The workforce reduction comes in the wake of an 8% layoff in February. The new round of layoffs is not in response to the presidential election and the change in administrations, Leshin said in a memo to her colleagues.
“[E]ven though the coming leadership transition at NASA may introduce both new uncertainties and new opportunities, this action would be happening regardless of the recent election outcome,” she wrote.

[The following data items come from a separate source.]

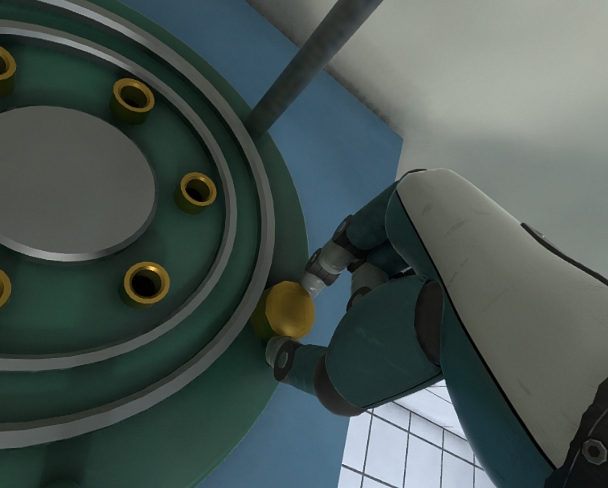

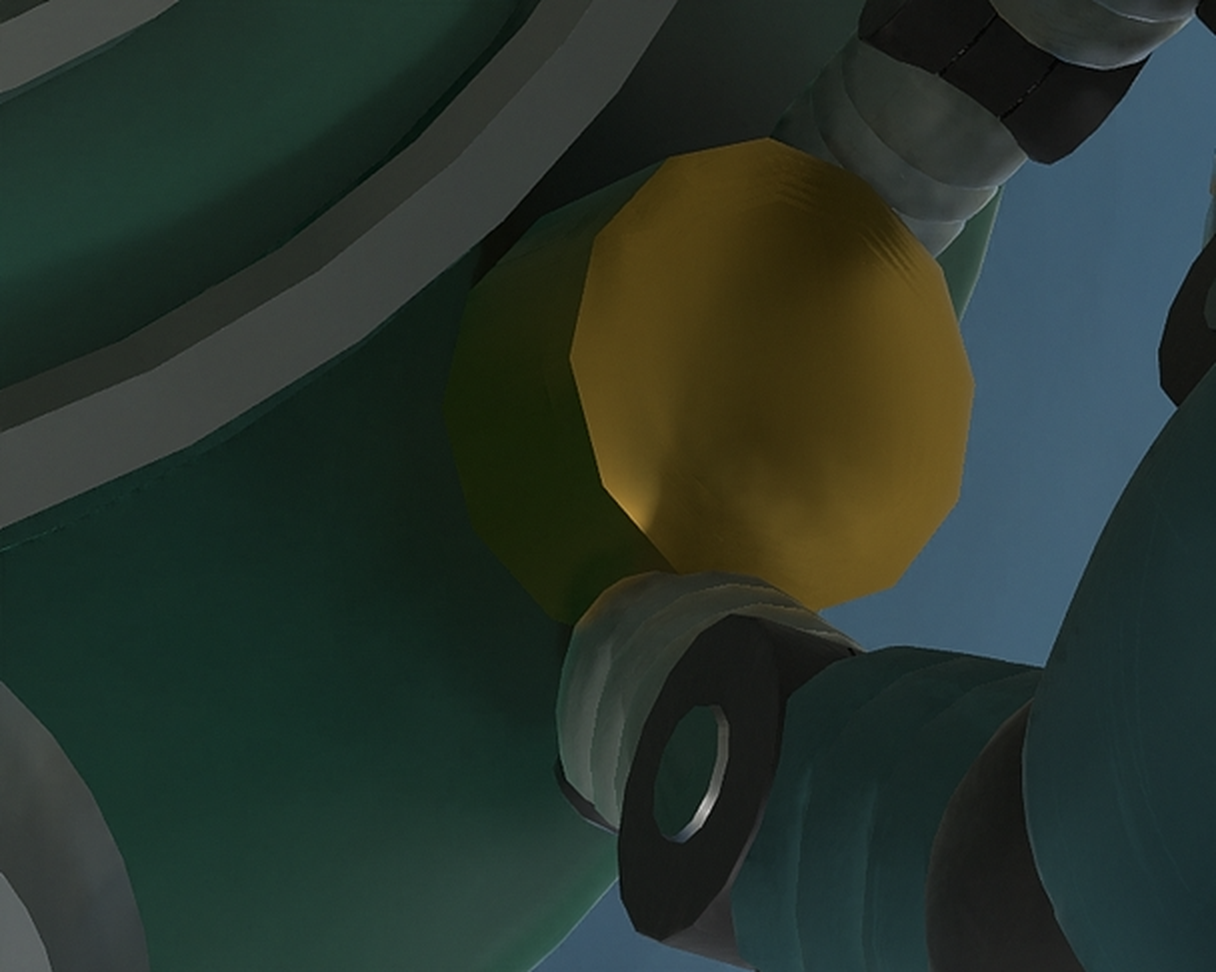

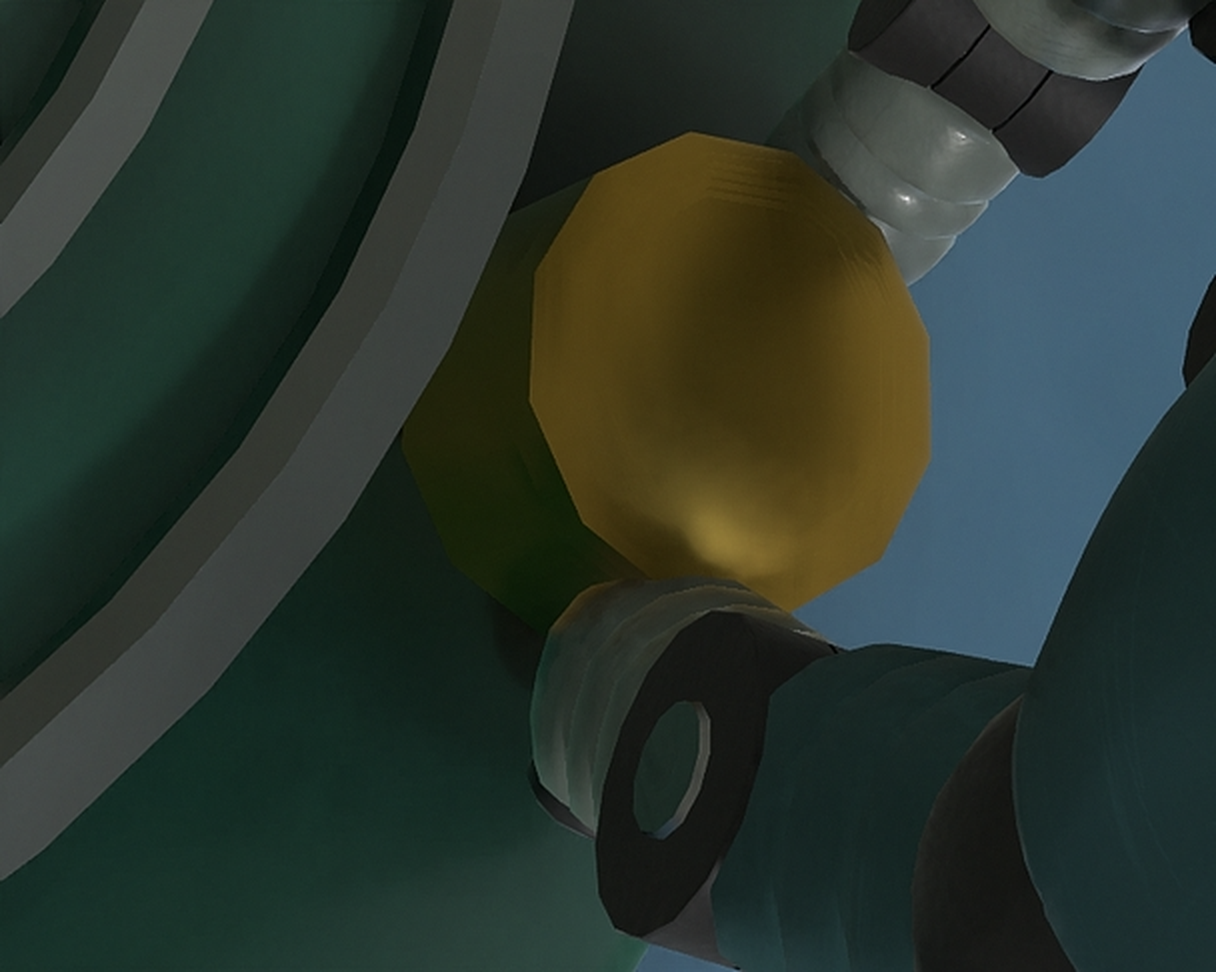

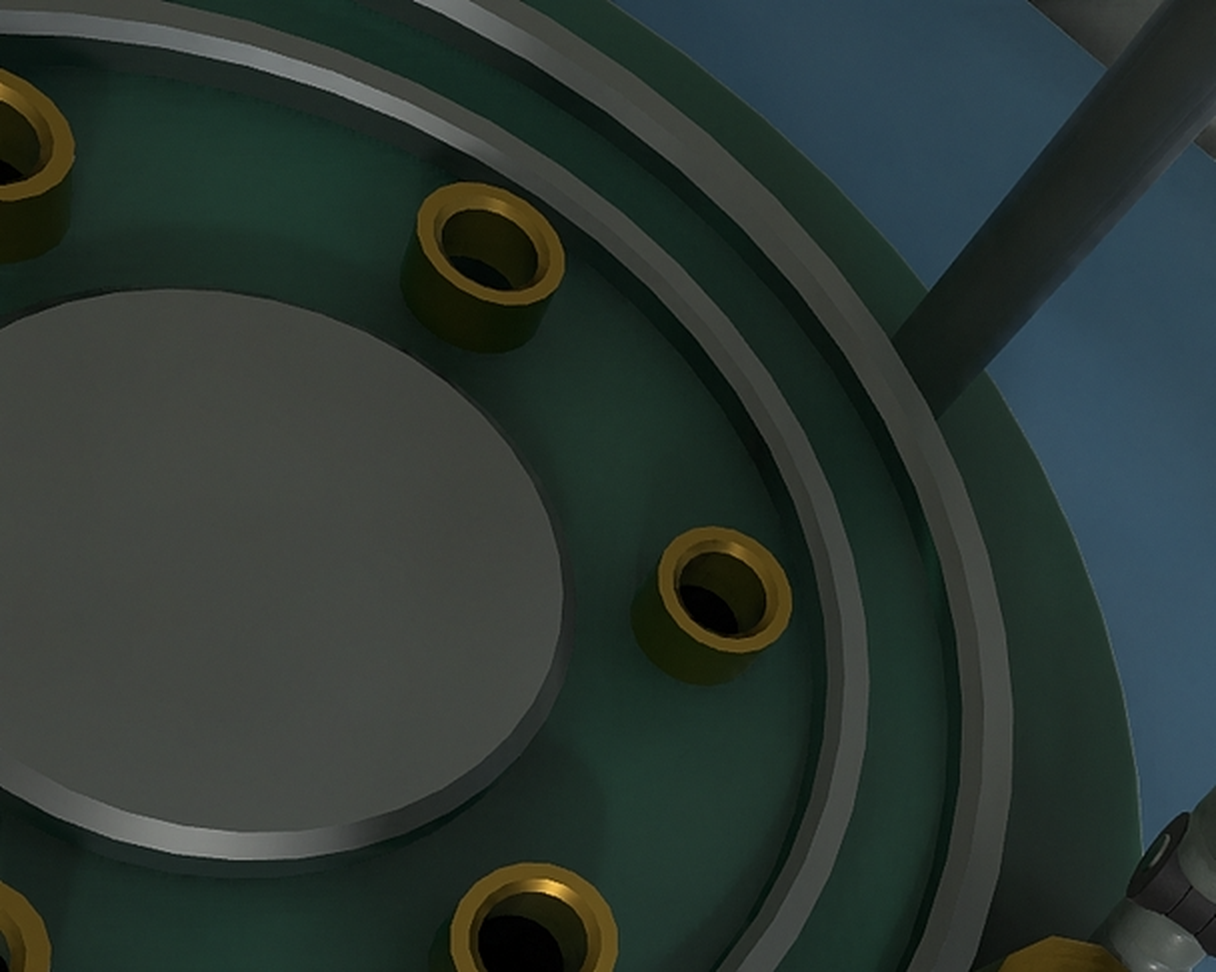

JPL, which is managed by Caltech, has a history of carrying out ambitious and often awe-inspiring robotic exploratory missions across the solar system. That includes the Perseverance and Curiosity rovers on Mars, the Voyager probes to the outer solar system and the Europa Clipper probe that launched last month on a $5 billion exploration of the icy Jupiter moon that scientists believe has a subsurface ocean.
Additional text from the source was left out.